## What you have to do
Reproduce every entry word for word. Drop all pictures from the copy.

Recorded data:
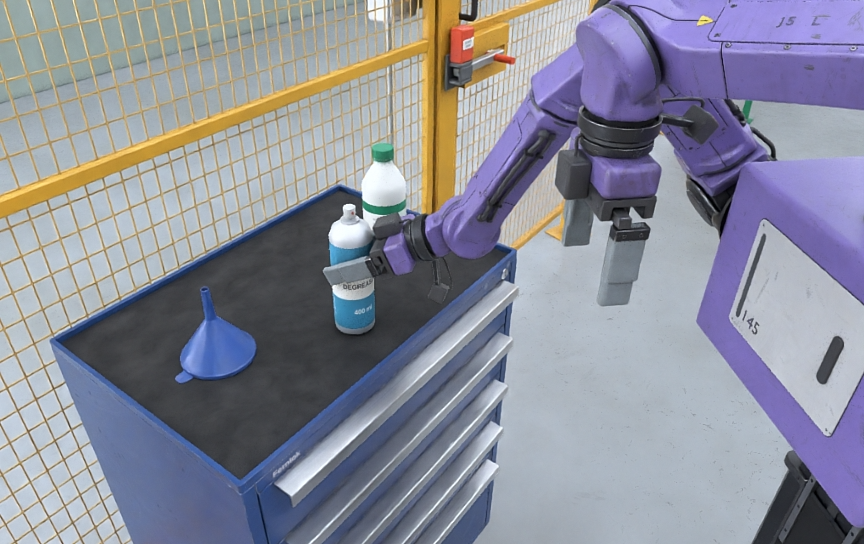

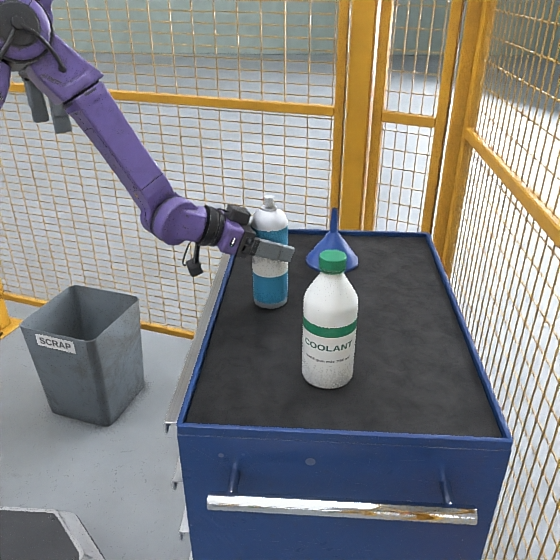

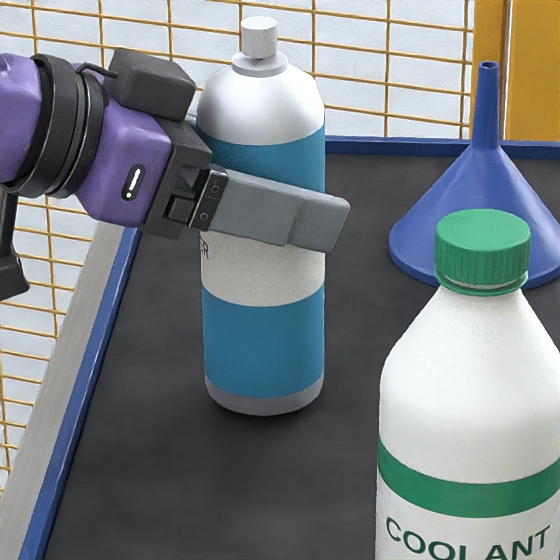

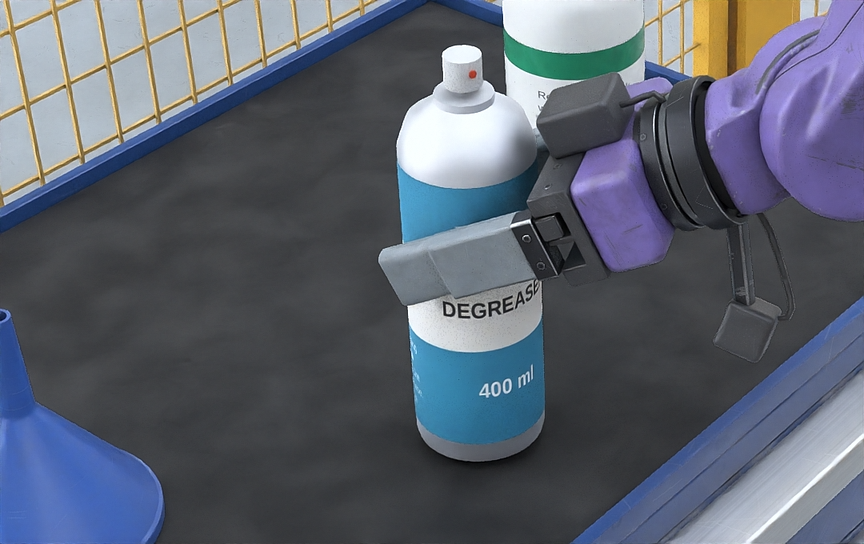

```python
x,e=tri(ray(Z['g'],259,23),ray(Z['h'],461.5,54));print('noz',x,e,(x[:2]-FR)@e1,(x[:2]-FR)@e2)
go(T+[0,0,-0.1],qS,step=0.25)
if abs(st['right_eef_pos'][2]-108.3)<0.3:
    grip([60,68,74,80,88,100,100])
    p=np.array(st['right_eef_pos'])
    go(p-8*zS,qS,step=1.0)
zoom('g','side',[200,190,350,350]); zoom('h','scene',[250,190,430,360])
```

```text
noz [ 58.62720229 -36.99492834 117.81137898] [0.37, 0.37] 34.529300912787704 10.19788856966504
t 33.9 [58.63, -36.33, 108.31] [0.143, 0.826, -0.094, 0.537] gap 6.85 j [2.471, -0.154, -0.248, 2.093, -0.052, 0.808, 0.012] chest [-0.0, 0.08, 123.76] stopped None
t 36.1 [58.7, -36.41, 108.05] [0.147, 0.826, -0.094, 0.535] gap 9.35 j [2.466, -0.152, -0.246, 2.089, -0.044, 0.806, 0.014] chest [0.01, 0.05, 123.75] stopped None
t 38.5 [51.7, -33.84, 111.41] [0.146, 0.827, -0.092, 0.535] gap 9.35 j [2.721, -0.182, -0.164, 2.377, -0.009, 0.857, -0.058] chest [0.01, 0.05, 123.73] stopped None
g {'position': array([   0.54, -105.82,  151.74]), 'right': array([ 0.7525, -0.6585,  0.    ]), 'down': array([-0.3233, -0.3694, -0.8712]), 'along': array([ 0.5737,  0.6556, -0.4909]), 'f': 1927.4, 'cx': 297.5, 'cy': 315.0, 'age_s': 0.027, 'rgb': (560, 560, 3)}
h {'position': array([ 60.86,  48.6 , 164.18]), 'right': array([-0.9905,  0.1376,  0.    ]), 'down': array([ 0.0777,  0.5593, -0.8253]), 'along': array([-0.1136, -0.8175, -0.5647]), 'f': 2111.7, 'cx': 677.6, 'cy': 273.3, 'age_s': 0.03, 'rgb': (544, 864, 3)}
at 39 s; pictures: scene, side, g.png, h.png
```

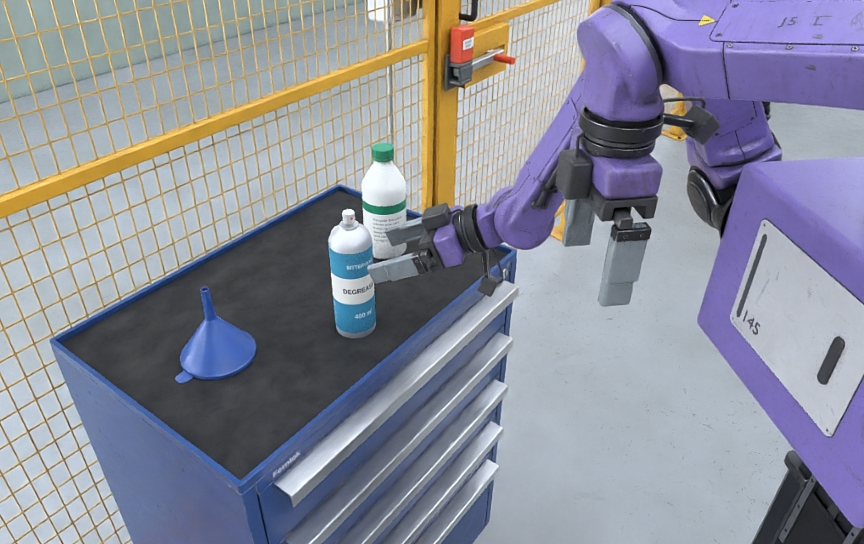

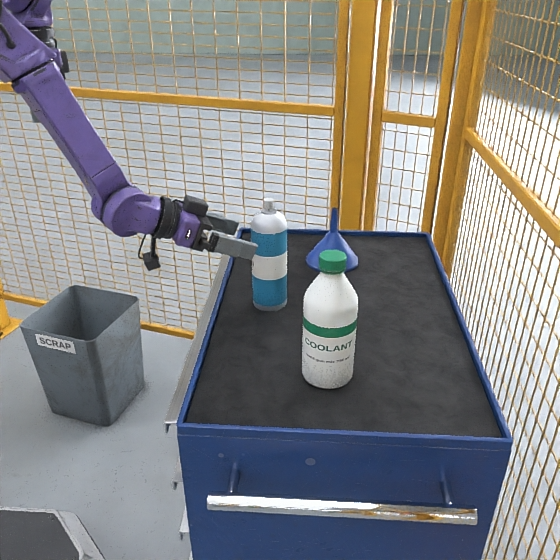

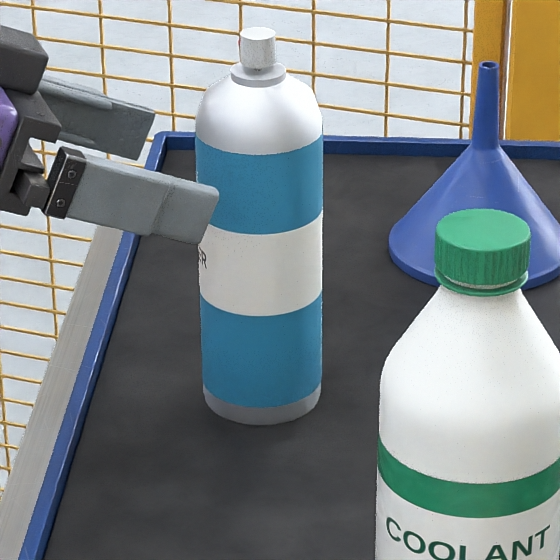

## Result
```python
x,e=tri(ray(Z['g'],259,23),ray(Z['h'],461.5,54));print('noz',x,e,(x[:2]-FR)@e1,(x[:2]-FR)@e2)
go(T+[0,0,-0.1],qS,step=0.25)
if abs(st['right_eef_pos'][2]-108.3)<0.3:
    grip([60,68,74,80,88,100,100])
    p=np.array(st['right_eef_pos'])
    go(p-8*zS,qS,step=1.0)
zoom('g','side',[200,190,350,350]); zoom('h','scene',[250,190,430,360])
```

```text
noz [ 58.62720229 -36.99492834 117.81137898] [0.37, 0.37] 34.529300912787704 10.19788856966504
t 33.9 [58.63, -36.33, 108.31] [0.143, 0.826, -0.094, 0.537] gap 6.85 j [2.471, -0.154, -0.248, 2.093, -0.052, 0.808, 0.012] chest [-0.0, 0.08, 123.76] stopped None
t 36.1 [58.7, -36.41, 108.05] [0.147, 0.826, -0.094, 0.535] gap 9.35 j [2.466, -0.152, -0.246, 2.089, -0.044, 0.806, 0.014] chest [0.01, 0.05, 123.75] stopped None
t 38.5 [51.7, -33.84, 111.41] [0.146, 0.827, -0.092, 0.535] gap 9.35 j [2.721, -0.182, -0.164, 2.377, -0.009, 0.857, -0.058] chest [0.01, 0.05, 123.73] stopped None
g {'position': array([   0.54, -105.82,  151.74]), 'right': array([ 0.7525, -0.6585,  0.    ]), 'down': array([-0.3233, -0.3694, -0.8712]), 'along': array([ 0.5737,  0.6556, -0.4909]), 'f': 1927.4, 'cx': 297.5, 'cy': 315.0, 'age_s': 0.027, 'rgb': (560, 560, 3)}
h {'position': array([ 60.86,  48.6 , 164.18]), 'right': array([-0.9905,  0.1376,  0.    ]), 'down': array([ 0.0777,  0.5593, -0.8253]), 'along': array([-0.1136, -0.8175, -0.5647]), 'f': 2111.7, 'cx': 677.6, 'cy': 273.3, 'age_s': 0.03, 'rgb': (544, 864, 3)}
at 39 s; pictures: scene, side, g.png, h.png
```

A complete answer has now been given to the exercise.